Getting comfortable is easier in the Audi A1, because while its seats don’t drop as low to the ground as the Mini’s, they are easier to adjust. What’s more, the A1’s pedals line up with its steering wheel pretty well, whereas the Mini’s are cocked too far over to the right, which forces you to sit at an uncomfortable angle.
The old Mini’s interior was an ergonomic nightmare. Thankfully, this latest model brings a muh clearer layout while retaining plenty of retro charm. The buttons and knobs for the air-con, for example, are more logical than before, while the electric window switches have been moved from the centre of the dashboard to the doors to make them easier to find without taking your eyes off the road.

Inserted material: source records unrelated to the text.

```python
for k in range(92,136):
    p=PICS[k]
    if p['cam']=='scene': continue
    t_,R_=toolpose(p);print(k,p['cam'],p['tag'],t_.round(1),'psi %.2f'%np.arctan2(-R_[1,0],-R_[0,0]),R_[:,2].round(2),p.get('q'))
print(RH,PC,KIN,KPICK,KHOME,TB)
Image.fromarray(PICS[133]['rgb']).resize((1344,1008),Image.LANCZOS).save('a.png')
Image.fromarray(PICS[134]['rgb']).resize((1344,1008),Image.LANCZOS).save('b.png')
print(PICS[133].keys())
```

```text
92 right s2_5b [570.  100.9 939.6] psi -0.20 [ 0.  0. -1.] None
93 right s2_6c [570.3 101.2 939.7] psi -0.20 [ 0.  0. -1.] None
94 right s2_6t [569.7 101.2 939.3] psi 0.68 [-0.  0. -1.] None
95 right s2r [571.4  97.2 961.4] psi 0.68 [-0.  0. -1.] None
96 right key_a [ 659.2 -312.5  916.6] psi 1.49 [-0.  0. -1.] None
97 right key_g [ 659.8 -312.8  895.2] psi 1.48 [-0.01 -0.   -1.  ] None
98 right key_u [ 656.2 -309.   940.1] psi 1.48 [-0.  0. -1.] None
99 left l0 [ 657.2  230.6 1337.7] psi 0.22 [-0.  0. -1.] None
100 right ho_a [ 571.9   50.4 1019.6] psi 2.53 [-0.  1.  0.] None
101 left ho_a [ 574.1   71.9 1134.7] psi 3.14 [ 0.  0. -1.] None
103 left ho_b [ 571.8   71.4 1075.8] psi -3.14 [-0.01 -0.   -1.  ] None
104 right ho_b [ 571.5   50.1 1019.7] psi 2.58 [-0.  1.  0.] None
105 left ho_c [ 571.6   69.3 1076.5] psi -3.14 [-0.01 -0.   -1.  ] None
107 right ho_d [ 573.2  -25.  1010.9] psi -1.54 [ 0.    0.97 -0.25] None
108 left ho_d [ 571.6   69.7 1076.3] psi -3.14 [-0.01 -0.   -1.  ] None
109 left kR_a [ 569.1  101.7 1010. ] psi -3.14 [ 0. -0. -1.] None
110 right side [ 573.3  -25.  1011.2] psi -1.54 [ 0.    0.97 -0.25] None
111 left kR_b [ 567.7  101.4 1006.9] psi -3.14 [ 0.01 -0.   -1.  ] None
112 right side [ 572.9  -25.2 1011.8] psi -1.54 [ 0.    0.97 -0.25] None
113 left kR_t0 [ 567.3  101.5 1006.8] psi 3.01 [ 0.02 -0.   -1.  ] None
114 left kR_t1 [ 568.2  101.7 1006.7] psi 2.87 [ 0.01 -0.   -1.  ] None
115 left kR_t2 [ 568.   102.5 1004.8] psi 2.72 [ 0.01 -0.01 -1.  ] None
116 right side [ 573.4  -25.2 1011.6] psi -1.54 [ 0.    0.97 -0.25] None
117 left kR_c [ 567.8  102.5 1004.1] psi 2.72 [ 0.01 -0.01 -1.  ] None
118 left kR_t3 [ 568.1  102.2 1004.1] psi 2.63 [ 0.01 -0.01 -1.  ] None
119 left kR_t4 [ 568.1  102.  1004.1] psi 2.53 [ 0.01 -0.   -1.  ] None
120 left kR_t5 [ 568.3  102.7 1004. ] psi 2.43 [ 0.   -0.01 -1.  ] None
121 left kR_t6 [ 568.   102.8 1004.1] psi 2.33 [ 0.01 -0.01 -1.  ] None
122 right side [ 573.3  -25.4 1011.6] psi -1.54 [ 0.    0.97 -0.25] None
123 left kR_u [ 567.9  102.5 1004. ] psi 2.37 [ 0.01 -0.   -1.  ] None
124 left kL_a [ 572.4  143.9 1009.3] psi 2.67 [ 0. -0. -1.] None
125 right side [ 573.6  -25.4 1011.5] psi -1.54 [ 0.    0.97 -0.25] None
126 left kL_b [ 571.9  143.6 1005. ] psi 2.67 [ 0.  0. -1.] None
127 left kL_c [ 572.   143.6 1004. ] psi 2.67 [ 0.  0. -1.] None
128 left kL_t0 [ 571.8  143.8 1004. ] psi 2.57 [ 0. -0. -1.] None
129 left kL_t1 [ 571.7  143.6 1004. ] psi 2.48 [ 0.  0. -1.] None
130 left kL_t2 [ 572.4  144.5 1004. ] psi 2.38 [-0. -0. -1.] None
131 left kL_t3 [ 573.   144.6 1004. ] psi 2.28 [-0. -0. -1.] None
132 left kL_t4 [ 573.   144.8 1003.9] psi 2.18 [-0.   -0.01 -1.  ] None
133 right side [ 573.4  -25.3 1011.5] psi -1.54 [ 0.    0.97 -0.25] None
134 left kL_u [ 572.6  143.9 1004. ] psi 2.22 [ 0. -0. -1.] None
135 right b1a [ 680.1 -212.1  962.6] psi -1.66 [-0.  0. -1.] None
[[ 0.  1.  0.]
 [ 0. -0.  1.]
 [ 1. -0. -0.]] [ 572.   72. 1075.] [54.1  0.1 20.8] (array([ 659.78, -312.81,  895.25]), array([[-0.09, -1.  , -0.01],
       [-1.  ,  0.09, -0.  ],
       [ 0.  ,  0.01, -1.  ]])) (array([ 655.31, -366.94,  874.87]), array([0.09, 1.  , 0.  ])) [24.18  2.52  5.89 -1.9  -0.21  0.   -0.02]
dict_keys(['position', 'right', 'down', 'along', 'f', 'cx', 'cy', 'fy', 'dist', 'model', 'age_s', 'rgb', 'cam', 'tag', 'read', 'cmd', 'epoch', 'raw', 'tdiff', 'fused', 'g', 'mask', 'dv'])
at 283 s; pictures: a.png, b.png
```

Despite the improvements, the Mini's dashboard is still nowhere near as functional or easy to use as the A1’s, which has bigger and easier-to-hit buttons. The A1’s interior has the edge for quality, too, although both cars feature plenty of dense, soft-touch plastics with very few signs of cost-cutting.
You won’t be considering a Mini or an A1 if you need to ferry around more than a single passenger on a regular basis. That’s a good thing because getting into the back of either car requires a fair bit of flexibility.
That said, the Mini’s rear seats aren’t as cramped as you might imagine. There’s slightly more leg room than in the A1 and appreciably more head room, too, which means six-footers won’t have to duck as low to keep their heads from hitting the ceiling.
Anyone familiar with the previous Mini will also be pleasantly surprised by the size of the boot. It’s still small compared with say, a Ford Fiesta’s, but there's space for the weekly shop. Stump up an extra £120 for the optional Storage Pack and you’ll also get a handy false boot floor, which brings the ability to raise and lower the floor of the load bay to maximise space or reduce the lip you have to lift things over.
Still, you’ll ultimately be able to carry more baggage in the boot of the A1. Its load bay isn’t any wider, and is actually slightly shallower, but it’s considerably longer.